A Yom Hillula (יום הילולא, day of festivity) is another word for yahrzeit or "death anniversary". However, it differs from a regular yahrzeit in two respects. It refers specifically to the yahrzeit of a great tzaddik "saint", and unlike a regular yahrzeit, which is marked with sadness or even fasting, a Yom Hillula is commemorated specifically through simcha "joy" and festive celebration.

The yom hillula is most often used in Hasidic Judaism to refer to the day of the death of rebbes (influential leaders), and also for historical thinkers and teachers of Kabbalah or Hasidic philosophy.

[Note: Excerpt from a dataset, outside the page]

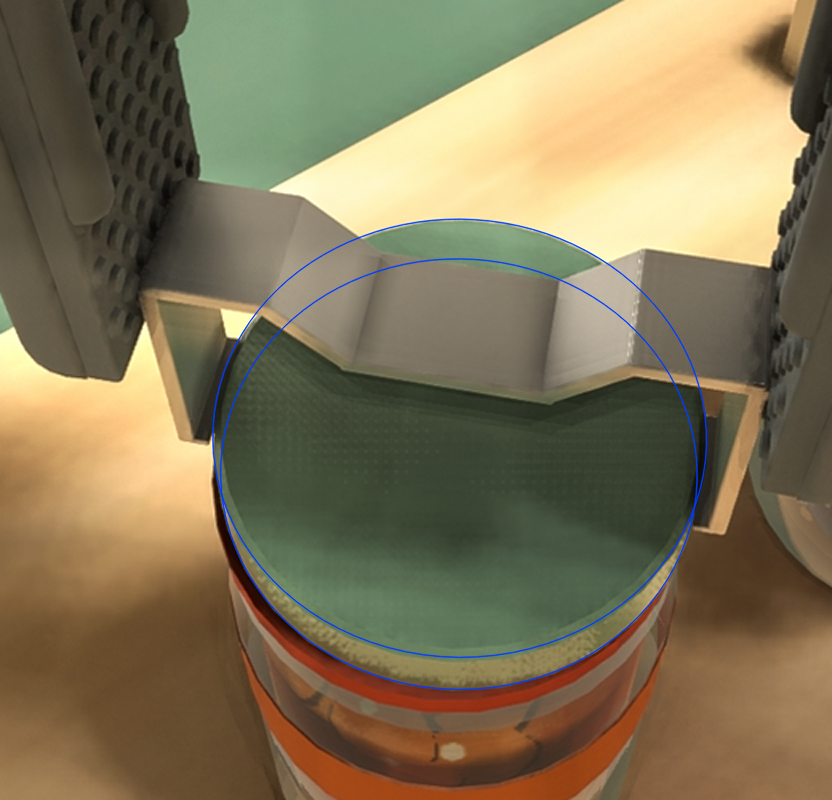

The observation of hilluloth for North African ascetic or mystical saints in Maghrebi Jewish communities is widespread, especially in Morocco, with the Hiloula of Rabbi Isaac Ben Walid and the Hiloula of Rabbi Haim Pinto among them, as well as the Baba Sali in the Israeli town of Netivot.

==Rabbi Shimon Bar Yochai==

According to modern kabbalah, Lag BaOmer is the Hillula of Rabbi Shimon bar Yochai and/or the anniversary of his death. According to a late medieval tradition, Simeon ben Yochai is buried in Meron, and this association has spawned several well-known customs and practices on Lag BaOmer, including the lighting of bonfires and pilgrimages to Meron. The source for this idea appears to be a passage by Hayyim ben Joseph Vital, which read שמחת רשב״י "the celebration of Rabbi Shimon ben Yochai" but was mistakenly printed as שמת רשב״י "when Rabbi Shimon ben Yochai died", a difference of one letter. The actual origin of kabbalistic traditions of visiting Meron on any of several dates in the month of Iyar date to the Middle Ages; but it is not clear when, by whom, or in what way Lag baOmer was first connected to Shimon ben Yochai.